The cyber-age changing cubicles in the Centre Sportif Richard Bozon in Chamonix, France, have no reassuring bolts on their doors to provide privacy, and no sign on the outside displaying the French equivalent of "vacant" or "engaged".
Instead, a miniature set of traffic lights mounted on the cubicle doors changes from green to red to indicate when a cubicle is in use.
Automatic for the people
These are not changed to red by the occupant using anything as low-tech as a manual switch. A motion detector camera suspended a few feet above the cubicle with its lens pointing down spies into the cubicle and changes the traffic light on the door automatically whenever it is occupied.
You cannot help but think it must have been a piece of twisted logic to allow the reassuring privacy offered by a simple but effective lock to be replaced by a motion detector camera. It is strange indeed to have cameras watching you change to ensure your privacy!
In any case, the new hi-tech system only guarantees your privacy as long as the traffic light bulb outside your cubicle doesn't blow, the camera doesn't break or get vandalised, and you maintain enough motion to keep the camera convinced that you are really still there.

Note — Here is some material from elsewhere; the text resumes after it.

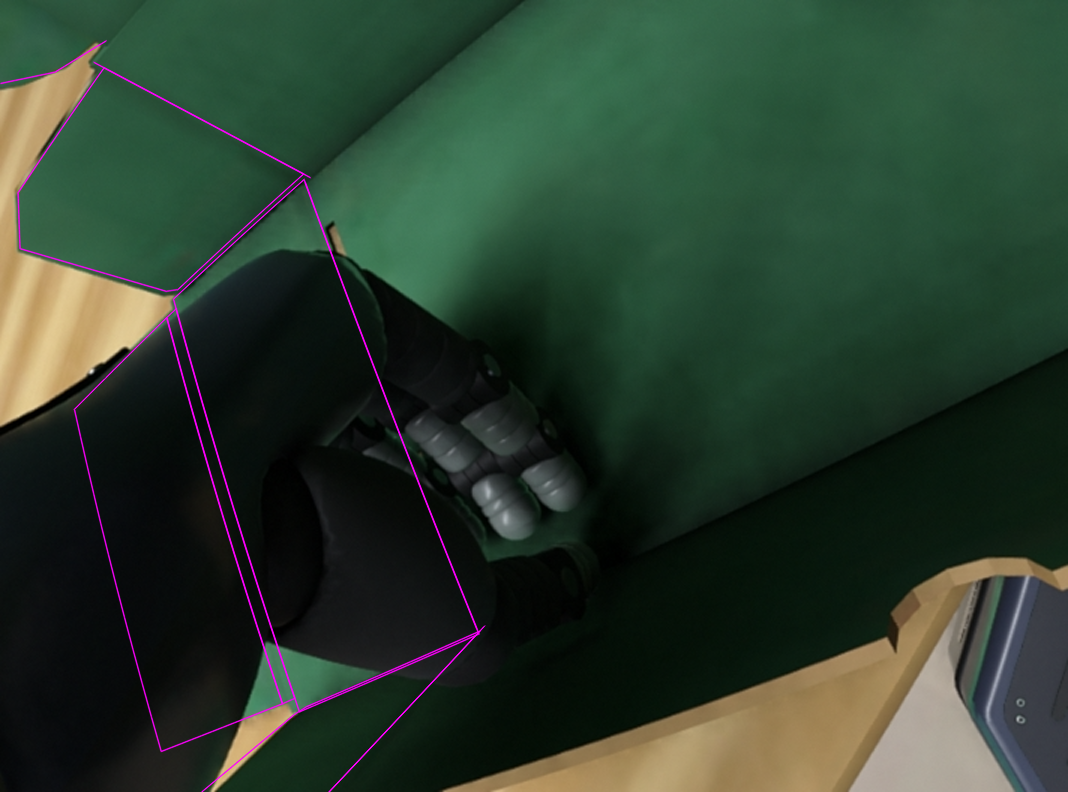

Even then, with no bolts on the doors there's nothing to stop a young boy racer from "running a red light," taking advantage of the lack of locks (and cubicle traffic cops) to march in on you whatever your state of undress.

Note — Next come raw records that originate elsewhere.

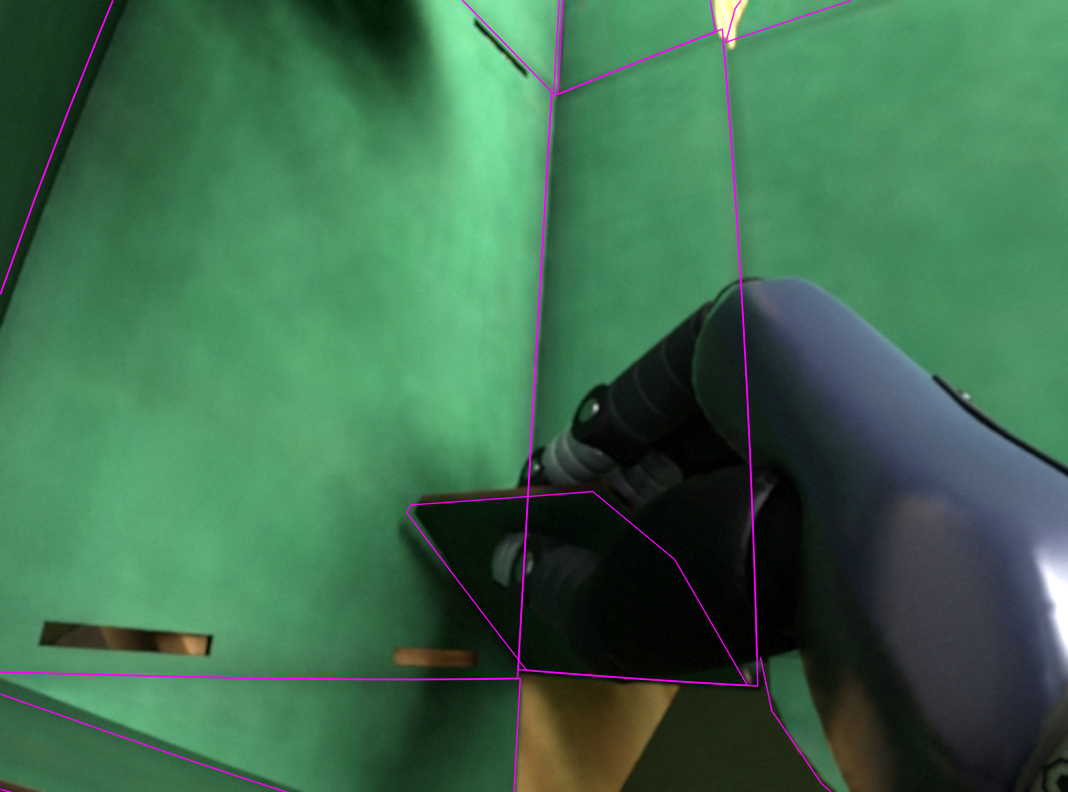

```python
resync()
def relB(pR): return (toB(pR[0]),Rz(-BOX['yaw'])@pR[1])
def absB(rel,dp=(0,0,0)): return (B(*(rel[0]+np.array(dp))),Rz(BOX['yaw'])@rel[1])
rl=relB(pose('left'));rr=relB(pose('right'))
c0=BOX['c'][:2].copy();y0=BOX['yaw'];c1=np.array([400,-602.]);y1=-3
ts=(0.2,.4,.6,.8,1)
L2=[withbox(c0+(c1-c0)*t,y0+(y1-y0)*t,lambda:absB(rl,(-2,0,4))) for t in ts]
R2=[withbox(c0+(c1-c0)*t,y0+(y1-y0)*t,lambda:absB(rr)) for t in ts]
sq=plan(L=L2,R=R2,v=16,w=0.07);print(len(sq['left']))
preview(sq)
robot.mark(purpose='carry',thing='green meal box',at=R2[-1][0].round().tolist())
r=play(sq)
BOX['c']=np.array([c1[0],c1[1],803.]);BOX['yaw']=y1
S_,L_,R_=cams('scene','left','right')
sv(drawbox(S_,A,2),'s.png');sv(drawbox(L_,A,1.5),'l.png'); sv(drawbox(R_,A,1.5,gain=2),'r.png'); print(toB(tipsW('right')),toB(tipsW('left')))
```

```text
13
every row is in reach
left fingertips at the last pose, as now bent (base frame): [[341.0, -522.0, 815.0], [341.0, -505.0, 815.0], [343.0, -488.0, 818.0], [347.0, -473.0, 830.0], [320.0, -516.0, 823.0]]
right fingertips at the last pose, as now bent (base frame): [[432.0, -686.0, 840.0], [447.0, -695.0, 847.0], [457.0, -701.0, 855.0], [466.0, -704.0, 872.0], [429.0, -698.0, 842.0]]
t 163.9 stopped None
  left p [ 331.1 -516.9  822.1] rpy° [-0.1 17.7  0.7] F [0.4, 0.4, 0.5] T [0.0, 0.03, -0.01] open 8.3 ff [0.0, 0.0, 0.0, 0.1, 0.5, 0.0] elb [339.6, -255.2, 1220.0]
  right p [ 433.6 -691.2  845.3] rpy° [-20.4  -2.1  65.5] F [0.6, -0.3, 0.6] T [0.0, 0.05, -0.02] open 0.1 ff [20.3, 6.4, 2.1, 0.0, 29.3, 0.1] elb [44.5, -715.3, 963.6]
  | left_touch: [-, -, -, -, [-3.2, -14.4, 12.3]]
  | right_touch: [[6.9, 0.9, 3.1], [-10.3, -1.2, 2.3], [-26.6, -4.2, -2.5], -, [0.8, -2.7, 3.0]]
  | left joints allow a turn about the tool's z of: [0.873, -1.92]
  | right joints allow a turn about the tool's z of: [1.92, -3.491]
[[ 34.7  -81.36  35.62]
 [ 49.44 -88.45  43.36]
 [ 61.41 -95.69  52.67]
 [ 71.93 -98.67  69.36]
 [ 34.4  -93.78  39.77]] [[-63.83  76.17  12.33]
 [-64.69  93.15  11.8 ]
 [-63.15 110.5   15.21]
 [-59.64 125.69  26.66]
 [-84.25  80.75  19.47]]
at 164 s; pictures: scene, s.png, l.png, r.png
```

To make matters worse, each cubicle actually has two sets of doors on opposite sides. A fully clothed visitor enters a cubicle from the "street side" doors and exits from the "pool side " doors. After swimming, the process is reversed.
Face-to-farce
Since the traffic lights appear on both sides of each cubicle and because at busy periods there are not enough cubicles to meet demand, each time traffic lights change from red to green there are bedroom-farce style situations.
The dripping-wet semi-naked and the fully-clothed enter from opposite sides of cubicles and meet face-to-face in the middle to argue about the highway code as it applies to swimming pools.
Who knows who has right of way when the traffic lights at both ends of a changing cubicle are green?
The usual case for applying technology is when it provides a solution to a problem where none existed before, or when it provides a solution which is better or cheaper than existing ones.
Does an electro-optical cubicle occupancy indicator system improve on a bolt? Sometimes it may be better to forget about technology and stick to simple systems which work.